China is becoming a global factory for artificial intelligence (AI). The country has proposed becoming a world leader in this field by 2030. With the introduction of robots and machine learning into production processes, China will be able to advance in the global value chain.
However, to adjust the automatic training, the data must be entered manually and it’s a monotonous process that requires low-cost labor.
Christine Lagarde, Managing Director of the IMF, has made a frightening forecast at the Bloomberg Global Business forum in New York. An IMF study says that in the near future 26 million jobs will be replaced by artificial intelligence. According to Lagarde, the most vulnerable group is women as they are mainly engaged in areas requiring monotonous and precise work.
However, the head of China’s largest technology company, Baidu, which is involved in AI development, questioned the IMF director’s remarks. He believes that the development of artificial intelligence won’t lead to unemployment. According to him, it doesn’t matter that certain jobs may disappear since there will be new ones to which people will be able to adapt quickly.
One new profession that’s already being actively learned around the world, and especially in China, is that of data labeling. AI development is based on three main elements: hardware, software, and data.

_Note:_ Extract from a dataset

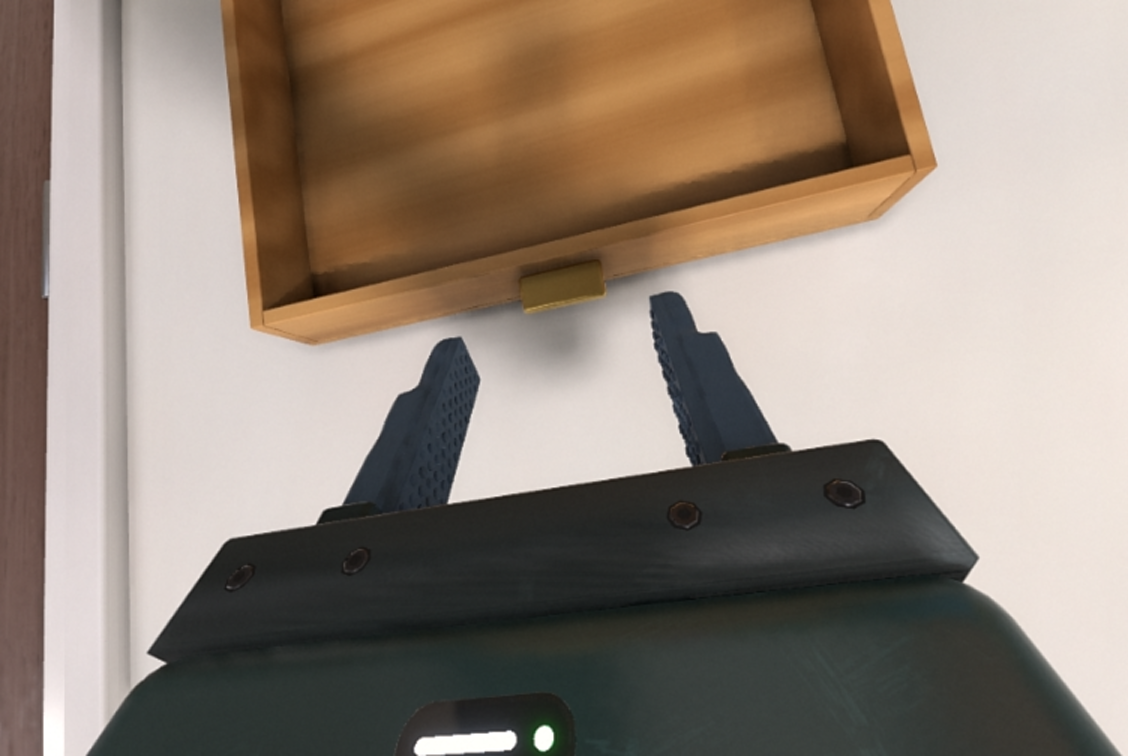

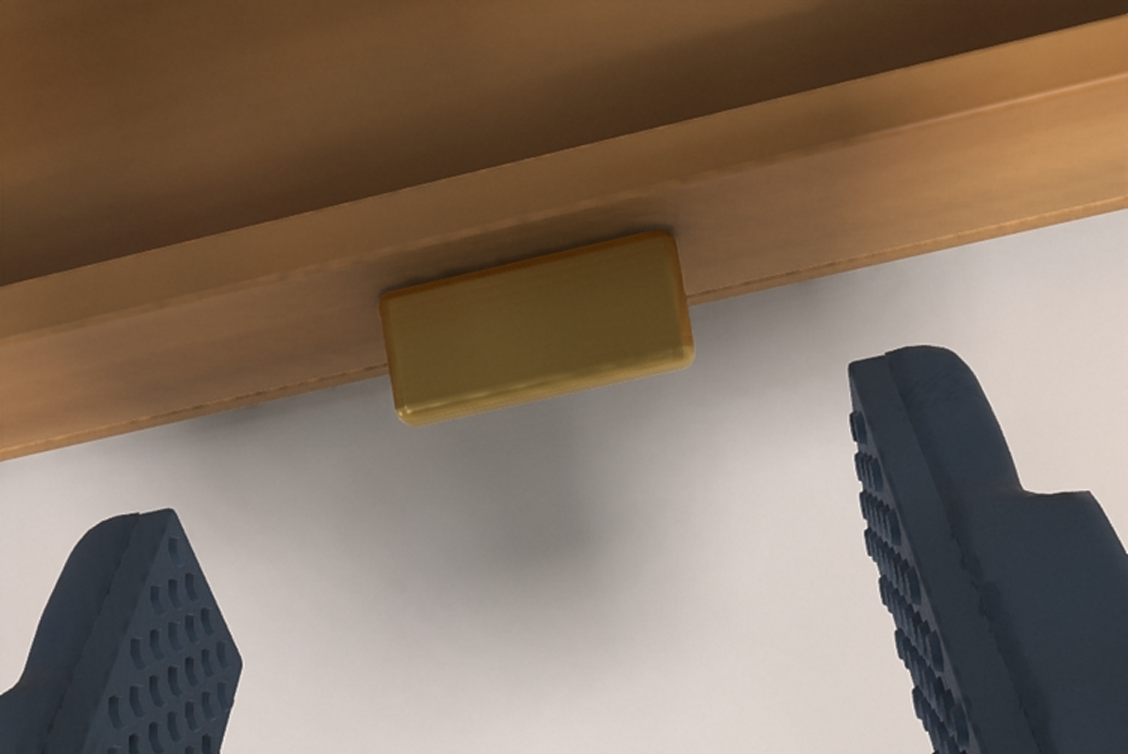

So, we need advanced chips and software that supports the work of artificial intelligence. AI needs data to learn: the more information is added to the system, the more “intelligent” it’s going to be.
However, you shouldn’t train the system uncontrollably and feed it with a large amount of data. This has been proved by the sad experience of Facebook and Microsoft, which were forced to turn off their AI systems due to the failure of chatbots.
In the case of Facebook, the bots began talking to each other in an unknown language. As for Microsoft, their bots turned into Nazi supporters and started using foul language. It’s all because the machines were in a way trained “in the combat conditions” of Twitter, where the subjects under discussion were often of a xenophobic and racist character.
It is obvious that at the data entry stage, a person must strictly control the content. In addition, the data for AI training must be labeled. For example, to teach a machine to recognize people in photos you not only need to upload a variety of photos to the system but also mark the people in each photo. It is not a difficult process, but monotonous and slow one. And the Chinese have started it.
The factories that 20 years ago were used to manufacture clothes are now being used for data labeling. For the most part, the workers are women who for low wages spend 12 hours a day in front of the computer screen and tag huge amounts of data for AI training.
According to the South China Morning Post, the quality supervisor of the Chinese Basic Finder company earns between 3,000 and 4,000 yuan per month which is less than $450. Labelers earn even less, but there are lots of people who want to work there because it’s much easier than sewing or working in the field.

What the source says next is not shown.